Benjamin Franklin Timeline

Benjamin Franklin Timeline in Chronological Order

 

1706 Benjamin Franklin is born on January 17 in Boston, Massachusetts, to Josiah and Abiah Franklin.
   
1718 Franklin is apprenticed to his brother James, a printer and publisher.
   
1723 Franklin runs away to Philadelphia and works as a printer.
   
1729 Franklin buys the Pennsylvania Gazette, a newspaper that he turns into a successful publication.
   
1730 Franklin marries Deborah Read, with whom he has three children.
   
1731 Franklin founds the Library Company of Philadelphia, the first public lending library in America.
   
1733 Franklin begins publishing Poor Richard’s Almanack, an annual publication featuring weather forecasts, proverbs, and other useful information.
   
1741 Franklin invents the Franklin stove, a more efficient heating device for homes.
   
1747 Franklin begins his experiments with electricity.
   
1751 Franklin helps establish the Pennsylvania Hospital, the first public hospital in the American colonies.
   
1752 Franklin conducts his famous kite experiment, proving that lightning is electricity.
   
1753 Franklin is appointed as Deputy Postmaster General for the American colonies.
   
1754 Franklin proposes the Albany Plan of Union, an early attempt to unify the American colonies under a single government.
   
1764 Franklin is elected to the Pennsylvania Assembly and is sent to England as a colonial agent, representing Pennsylvania’s interests.
   
1775 Franklin returns to America and is elected to the Second Continental Congress.

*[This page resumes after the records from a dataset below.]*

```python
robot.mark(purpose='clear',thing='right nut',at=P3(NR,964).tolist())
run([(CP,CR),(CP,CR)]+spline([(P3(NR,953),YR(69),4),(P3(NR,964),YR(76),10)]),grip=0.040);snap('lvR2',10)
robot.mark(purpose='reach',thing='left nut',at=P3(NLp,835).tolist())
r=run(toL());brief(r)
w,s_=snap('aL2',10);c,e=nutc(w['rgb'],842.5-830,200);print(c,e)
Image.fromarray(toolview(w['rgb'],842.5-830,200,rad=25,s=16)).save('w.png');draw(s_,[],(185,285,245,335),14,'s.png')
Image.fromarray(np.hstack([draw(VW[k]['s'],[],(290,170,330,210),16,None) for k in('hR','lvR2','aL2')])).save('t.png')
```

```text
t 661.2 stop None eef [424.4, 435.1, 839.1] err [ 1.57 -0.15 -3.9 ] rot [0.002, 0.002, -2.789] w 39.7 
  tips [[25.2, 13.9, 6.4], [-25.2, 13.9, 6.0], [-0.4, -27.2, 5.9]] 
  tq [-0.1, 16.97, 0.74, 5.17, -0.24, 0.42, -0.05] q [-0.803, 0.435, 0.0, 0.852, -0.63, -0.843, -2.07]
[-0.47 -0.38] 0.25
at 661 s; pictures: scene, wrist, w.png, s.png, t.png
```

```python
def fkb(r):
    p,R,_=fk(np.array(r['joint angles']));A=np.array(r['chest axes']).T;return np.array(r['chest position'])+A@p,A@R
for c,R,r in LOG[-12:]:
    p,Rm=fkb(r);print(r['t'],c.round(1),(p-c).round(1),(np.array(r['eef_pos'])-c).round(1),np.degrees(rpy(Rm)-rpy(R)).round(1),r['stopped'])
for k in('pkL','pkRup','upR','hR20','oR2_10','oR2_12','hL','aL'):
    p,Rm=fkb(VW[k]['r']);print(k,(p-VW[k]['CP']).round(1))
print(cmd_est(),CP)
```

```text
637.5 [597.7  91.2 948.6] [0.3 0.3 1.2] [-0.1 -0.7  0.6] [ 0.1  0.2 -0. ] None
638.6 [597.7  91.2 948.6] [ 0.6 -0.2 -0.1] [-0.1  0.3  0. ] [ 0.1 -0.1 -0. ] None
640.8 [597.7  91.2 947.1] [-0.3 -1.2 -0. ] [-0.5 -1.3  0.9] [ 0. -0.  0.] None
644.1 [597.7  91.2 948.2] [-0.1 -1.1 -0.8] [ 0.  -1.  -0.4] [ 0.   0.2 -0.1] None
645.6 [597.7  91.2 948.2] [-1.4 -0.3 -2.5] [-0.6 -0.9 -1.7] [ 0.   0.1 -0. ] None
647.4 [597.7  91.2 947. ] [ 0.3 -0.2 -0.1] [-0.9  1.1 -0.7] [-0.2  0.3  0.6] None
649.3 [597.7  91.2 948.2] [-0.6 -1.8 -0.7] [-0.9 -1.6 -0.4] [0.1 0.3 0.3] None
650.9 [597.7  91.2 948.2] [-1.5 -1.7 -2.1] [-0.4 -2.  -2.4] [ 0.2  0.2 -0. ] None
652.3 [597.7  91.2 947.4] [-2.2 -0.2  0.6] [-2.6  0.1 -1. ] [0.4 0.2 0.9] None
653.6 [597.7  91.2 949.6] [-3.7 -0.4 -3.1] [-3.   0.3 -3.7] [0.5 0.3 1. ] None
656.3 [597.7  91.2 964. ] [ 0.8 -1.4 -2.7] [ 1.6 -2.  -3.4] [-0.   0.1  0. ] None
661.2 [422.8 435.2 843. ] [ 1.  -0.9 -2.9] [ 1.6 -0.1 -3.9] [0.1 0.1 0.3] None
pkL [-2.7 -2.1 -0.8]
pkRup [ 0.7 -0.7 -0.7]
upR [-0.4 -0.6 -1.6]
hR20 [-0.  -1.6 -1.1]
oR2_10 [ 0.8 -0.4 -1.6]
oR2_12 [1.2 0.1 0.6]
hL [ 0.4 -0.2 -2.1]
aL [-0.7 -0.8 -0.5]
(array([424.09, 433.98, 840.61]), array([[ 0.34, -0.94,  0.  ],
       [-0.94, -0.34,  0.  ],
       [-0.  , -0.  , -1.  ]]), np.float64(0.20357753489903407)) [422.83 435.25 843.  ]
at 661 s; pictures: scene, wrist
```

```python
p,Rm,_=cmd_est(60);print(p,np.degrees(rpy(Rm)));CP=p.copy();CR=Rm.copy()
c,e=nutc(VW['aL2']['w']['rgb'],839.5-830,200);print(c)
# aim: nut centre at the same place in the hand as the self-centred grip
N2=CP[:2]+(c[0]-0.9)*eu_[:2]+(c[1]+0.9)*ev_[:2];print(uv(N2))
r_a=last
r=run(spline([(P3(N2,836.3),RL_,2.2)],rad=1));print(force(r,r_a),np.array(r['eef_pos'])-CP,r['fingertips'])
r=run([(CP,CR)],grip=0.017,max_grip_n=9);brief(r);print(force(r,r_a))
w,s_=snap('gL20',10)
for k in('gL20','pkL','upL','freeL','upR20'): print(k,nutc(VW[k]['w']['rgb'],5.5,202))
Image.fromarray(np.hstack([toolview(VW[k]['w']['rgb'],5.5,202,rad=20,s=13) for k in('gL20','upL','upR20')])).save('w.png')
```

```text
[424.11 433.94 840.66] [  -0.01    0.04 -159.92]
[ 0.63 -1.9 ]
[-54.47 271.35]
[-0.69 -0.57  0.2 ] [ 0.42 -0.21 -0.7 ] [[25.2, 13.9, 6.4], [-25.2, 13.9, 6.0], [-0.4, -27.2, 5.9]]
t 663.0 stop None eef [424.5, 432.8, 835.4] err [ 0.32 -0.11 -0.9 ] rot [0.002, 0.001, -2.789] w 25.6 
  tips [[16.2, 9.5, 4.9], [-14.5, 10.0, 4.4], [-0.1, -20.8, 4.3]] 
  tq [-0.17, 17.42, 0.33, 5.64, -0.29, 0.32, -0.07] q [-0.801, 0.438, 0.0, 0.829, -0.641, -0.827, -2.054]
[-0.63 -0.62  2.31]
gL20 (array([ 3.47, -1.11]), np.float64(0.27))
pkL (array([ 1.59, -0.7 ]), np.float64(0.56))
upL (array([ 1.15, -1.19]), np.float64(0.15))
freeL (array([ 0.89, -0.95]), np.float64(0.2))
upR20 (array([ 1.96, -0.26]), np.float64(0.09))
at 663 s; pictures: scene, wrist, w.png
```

He becomes a member of the Committee of Five, responsible for drafting the Declaration of Independence.
   
1776 Franklin signs the Declaration of Independence on July 4th, along with other members of the Continental Congress.
   
1776-1785 Franklin serves as the United States Ambassador to France, where he helps secure French support for the American Revolution and negotiates the Treaty of Paris, which ends the war.
   
1787 Franklin participates in the Constitutional Convention, which drafts the United States Constitution. He is the oldest delegate in attendance.
   
1790 Benjamin Franklin dies in Philadelphia at the age of 84.